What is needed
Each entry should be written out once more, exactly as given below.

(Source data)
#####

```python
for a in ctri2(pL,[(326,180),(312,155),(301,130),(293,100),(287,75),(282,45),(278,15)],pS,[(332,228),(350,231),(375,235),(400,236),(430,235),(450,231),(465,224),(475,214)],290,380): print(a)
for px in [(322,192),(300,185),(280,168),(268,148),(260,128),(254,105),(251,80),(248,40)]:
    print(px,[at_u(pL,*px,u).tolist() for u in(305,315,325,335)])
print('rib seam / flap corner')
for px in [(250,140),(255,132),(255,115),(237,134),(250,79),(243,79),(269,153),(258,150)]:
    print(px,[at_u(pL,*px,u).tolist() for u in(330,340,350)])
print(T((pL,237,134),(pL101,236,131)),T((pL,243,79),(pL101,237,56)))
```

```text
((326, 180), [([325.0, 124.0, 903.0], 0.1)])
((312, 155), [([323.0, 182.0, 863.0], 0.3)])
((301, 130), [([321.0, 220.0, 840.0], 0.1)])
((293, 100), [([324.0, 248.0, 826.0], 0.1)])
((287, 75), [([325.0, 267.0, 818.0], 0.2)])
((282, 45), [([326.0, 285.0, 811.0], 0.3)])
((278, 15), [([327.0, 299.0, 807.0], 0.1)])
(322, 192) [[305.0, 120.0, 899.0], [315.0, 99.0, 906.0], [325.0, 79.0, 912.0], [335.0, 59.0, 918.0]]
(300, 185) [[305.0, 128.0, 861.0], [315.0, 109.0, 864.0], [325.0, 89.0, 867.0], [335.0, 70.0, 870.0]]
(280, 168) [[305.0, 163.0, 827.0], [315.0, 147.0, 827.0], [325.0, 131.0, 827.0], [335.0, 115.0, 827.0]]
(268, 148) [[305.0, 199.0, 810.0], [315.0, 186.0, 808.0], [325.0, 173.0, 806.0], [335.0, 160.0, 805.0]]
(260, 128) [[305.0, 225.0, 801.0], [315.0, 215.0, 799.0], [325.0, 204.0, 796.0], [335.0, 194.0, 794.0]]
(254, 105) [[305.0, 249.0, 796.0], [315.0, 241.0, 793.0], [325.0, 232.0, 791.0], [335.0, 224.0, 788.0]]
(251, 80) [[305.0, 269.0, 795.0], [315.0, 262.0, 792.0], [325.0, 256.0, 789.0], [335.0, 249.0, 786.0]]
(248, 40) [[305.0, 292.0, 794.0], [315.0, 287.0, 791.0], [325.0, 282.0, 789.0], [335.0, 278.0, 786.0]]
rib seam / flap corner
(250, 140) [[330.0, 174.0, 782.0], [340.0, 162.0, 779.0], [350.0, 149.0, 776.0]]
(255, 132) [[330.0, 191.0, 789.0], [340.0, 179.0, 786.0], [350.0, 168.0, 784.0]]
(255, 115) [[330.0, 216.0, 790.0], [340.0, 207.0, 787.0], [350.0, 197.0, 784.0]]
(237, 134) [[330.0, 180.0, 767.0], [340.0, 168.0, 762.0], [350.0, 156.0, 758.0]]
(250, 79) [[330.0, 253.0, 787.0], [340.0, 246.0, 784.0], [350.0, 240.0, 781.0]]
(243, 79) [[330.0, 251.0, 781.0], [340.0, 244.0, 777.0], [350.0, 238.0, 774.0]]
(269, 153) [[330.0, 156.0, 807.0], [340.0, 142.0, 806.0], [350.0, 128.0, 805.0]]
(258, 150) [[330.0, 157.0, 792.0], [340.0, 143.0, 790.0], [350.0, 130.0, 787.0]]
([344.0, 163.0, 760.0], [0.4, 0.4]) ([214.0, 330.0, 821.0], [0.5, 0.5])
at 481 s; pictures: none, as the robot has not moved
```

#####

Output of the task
```python
for a in ctri2(pL,[(326,180),(312,155),(301,130),(293,100),(287,75),(282,45),(278,15)],pS,[(332,228),(350,231),(375,235),(400,236),(430,235),(450,231),(465,224),(475,214)],290,380): print(a)
for px in [(322,192),(300,185),(280,168),(268,148),(260,128),(254,105),(251,80),(248,40)]:
    print(px,[at_u(pL,*px,u).tolist() for u in(305,315,325,335)])
print('rib seam / flap corner')
for px in [(250,140),(255,132),(255,115),(237,134),(250,79),(243,79),(269,153),(258,150)]:
    print(px,[at_u(pL,*px,u).tolist() for u in(330,340,350)])
print(T((pL,237,134),(pL101,236,131)),T((pL,243,79),(pL101,237,56)))
```

```text
((326, 180), [([325.0, 124.0, 903.0], 0.1)])
((312, 155), [([323.0, 182.0, 863.0], 0.3)])
((301, 130), [([321.0, 220.0, 840.0], 0.1)])
((293, 100), [([324.0, 248.0, 826.0], 0.1)])
((287, 75), [([325.0, 267.0, 818.0], 0.2)])
((282, 45), [([326.0, 285.0, 811.0], 0.3)])
((278, 15), [([327.0, 299.0, 807.0], 0.1)])
(322, 192) [[305.0, 120.0, 899.0], [315.0, 99.0, 906.0], [325.0, 79.0, 912.0], [335.0, 59.0, 918.0]]
(300, 185) [[305.0, 128.0, 861.0], [315.0, 109.0, 864.0], [325.0, 89.0, 867.0], [335.0, 70.0, 870.0]]
(280, 168) [[305.0, 163.0, 827.0], [315.0, 147.0, 827.0], [325.0, 131.0, 827.0], [335.0, 115.0, 827.0]]
(268, 148) [[305.0, 199.0, 810.0], [315.0, 186.0, 808.0], [325.0, 173.0, 806.0], [335.0, 160.0, 805.0]]
(260, 128) [[305.0, 225.0, 801.0], [315.0, 215.0, 799.0], [325.0, 204.0, 796.0], [335.0, 194.0, 794.0]]
(254, 105) [[305.0, 249.0, 796.0], [315.0, 241.0, 793.0], [325.0, 232.0, 791.0], [335.0, 224.0, 788.0]]
(251, 80) [[305.0, 269.0, 795.0], [315.0, 262.0, 792.0], [325.0, 256.0, 789.0], [335.0, 249.0, 786.0]]
(248, 40) [[305.0, 292.0, 794.0], [315.0, 287.0, 791.0], [325.0, 282.0, 789.0], [335.0, 278.0, 786.0]]
rib seam / flap corner
(250, 140) [[330.0, 174.0, 782.0], [340.0, 162.0, 779.0], [350.0, 149.0, 776.0]]
(255, 132) [[330.0, 191.0, 789.0], [340.0, 179.0, 786.0], [350.0, 168.0, 784.0]]
(255, 115) [[330.0, 216.0, 790.0], [340.0, 207.0, 787.0], [350.0, 197.0, 784.0]]
(237, 134) [[330.0, 180.0, 767.0], [340.0, 168.0, 762.0], [350.0, 156.0, 758.0]]
(250, 79) [[330.0, 253.0, 787.0], [340.0, 246.0, 784.0], [350.0, 240.0, 781.0]]
(243, 79) [[330.0, 251.0, 781.0], [340.0, 244.0, 777.0], [350.0, 238.0, 774.0]]
(269, 153) [[330.0, 156.0, 807.0], [340.0, 142.0, 806.0], [350.0, 128.0, 805.0]]
(258, 150) [[330.0, 157.0, 792.0], [340.0, 143.0, 790.0], [350.0, 130.0, 787.0]]
([344.0, 163.0, 760.0], [0.4, 0.4]) ([214.0, 330.0, 821.0], [0.5, 0.5])
at 481 s; pictures: none, as the robot has not moved
```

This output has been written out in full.